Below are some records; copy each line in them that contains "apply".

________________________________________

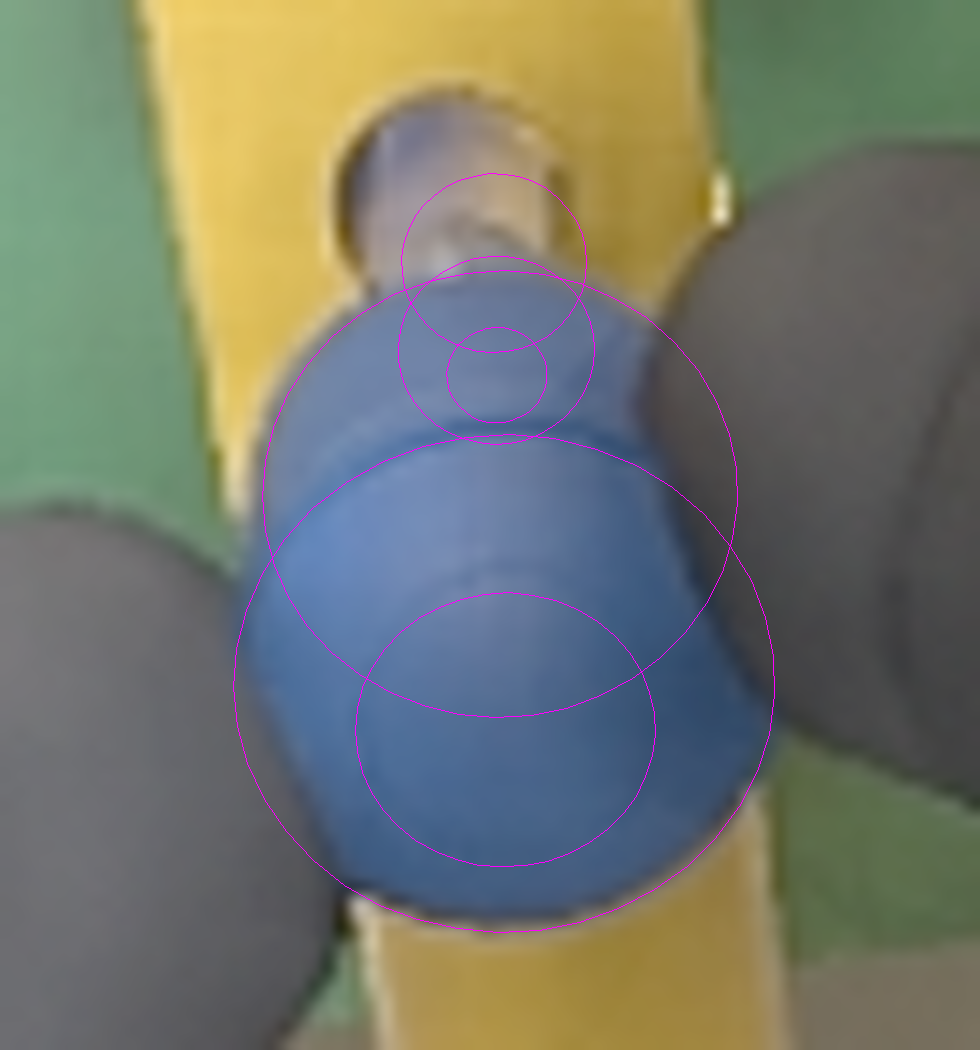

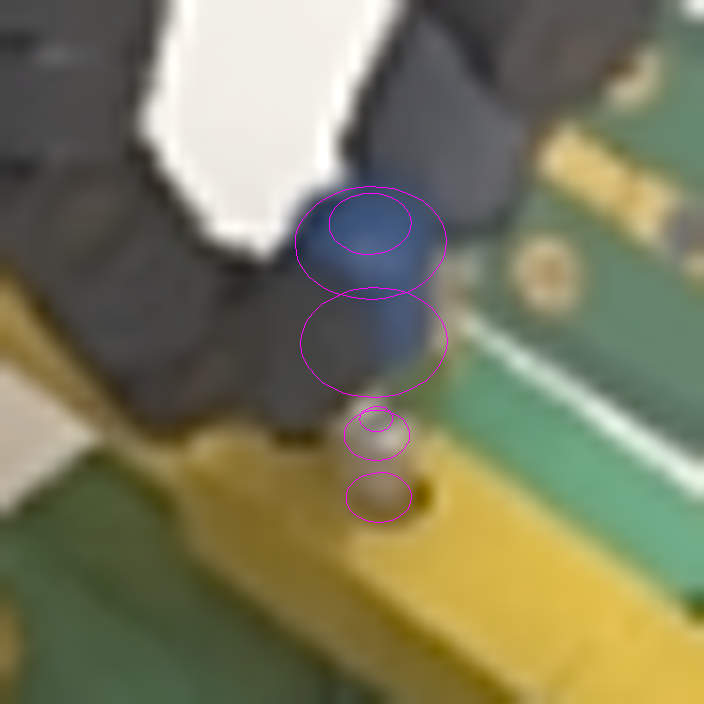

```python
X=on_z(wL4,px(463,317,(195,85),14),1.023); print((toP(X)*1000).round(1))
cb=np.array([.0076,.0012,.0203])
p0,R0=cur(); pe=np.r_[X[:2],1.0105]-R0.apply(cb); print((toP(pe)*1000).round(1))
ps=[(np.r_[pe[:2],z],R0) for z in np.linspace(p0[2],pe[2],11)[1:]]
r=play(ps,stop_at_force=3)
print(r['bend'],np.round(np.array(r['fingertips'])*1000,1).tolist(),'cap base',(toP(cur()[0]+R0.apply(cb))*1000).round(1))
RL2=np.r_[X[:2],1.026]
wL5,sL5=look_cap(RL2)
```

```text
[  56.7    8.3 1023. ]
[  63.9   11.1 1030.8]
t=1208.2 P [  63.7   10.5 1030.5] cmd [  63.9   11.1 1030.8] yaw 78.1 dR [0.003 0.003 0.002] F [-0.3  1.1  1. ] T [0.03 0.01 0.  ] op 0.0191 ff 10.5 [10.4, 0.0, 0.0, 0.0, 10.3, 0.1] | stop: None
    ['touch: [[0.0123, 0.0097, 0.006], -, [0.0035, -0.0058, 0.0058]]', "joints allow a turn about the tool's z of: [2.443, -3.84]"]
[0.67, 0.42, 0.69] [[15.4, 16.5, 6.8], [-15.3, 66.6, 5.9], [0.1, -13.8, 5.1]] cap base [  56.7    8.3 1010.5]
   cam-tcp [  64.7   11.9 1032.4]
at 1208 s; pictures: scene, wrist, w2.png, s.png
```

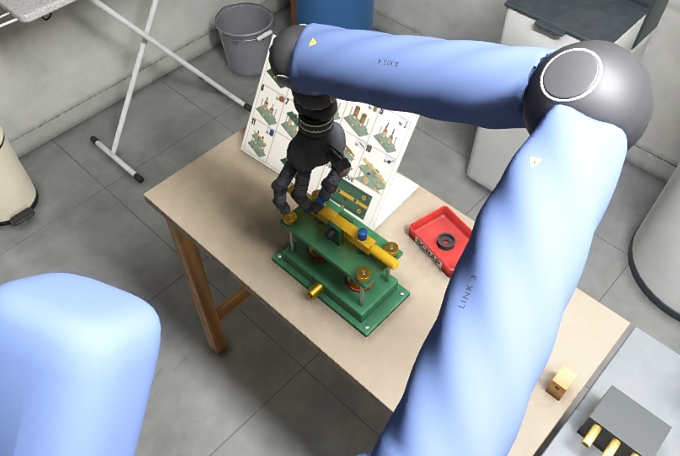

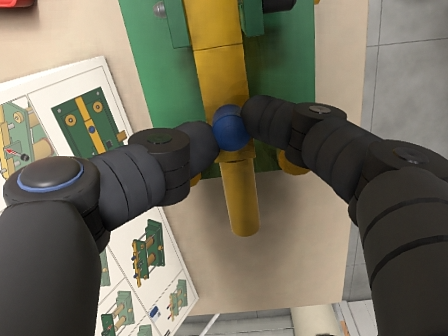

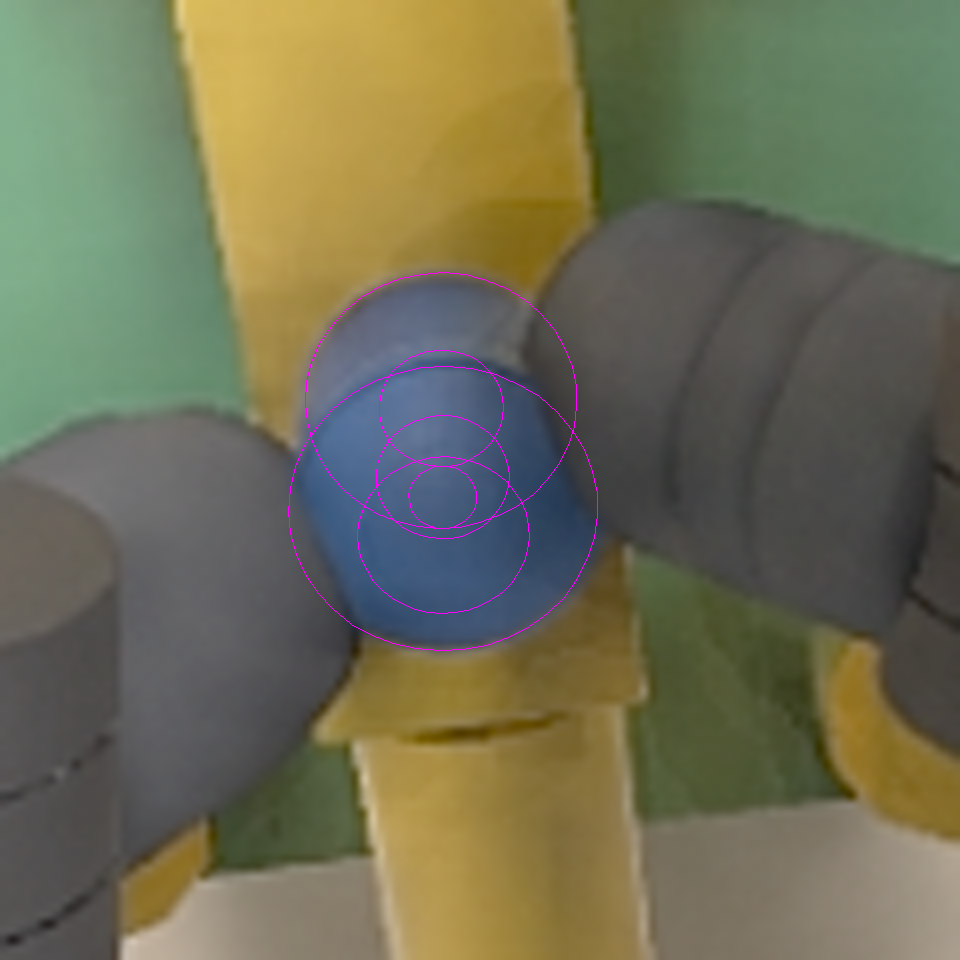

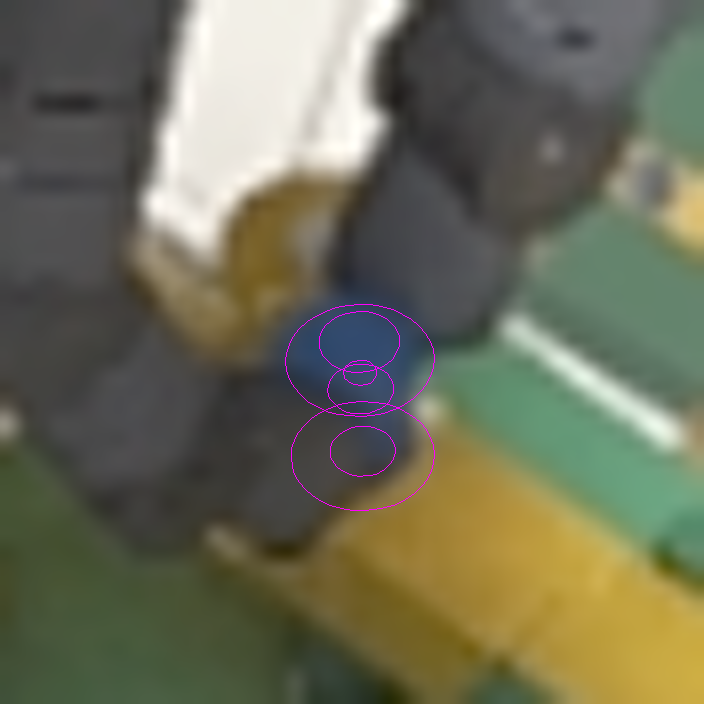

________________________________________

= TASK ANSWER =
p0,R0=cur(); pe=np.r_[X[:2],1.0105]-R0.apply(cb); print((toP(pe)*1000).round(1))
print(r['bend'],np.round(np.array(r['fingertips'])*1000,1).tolist(),'cap base',(toP(cur()[0]+R0.apply(cb))*1000).round(1))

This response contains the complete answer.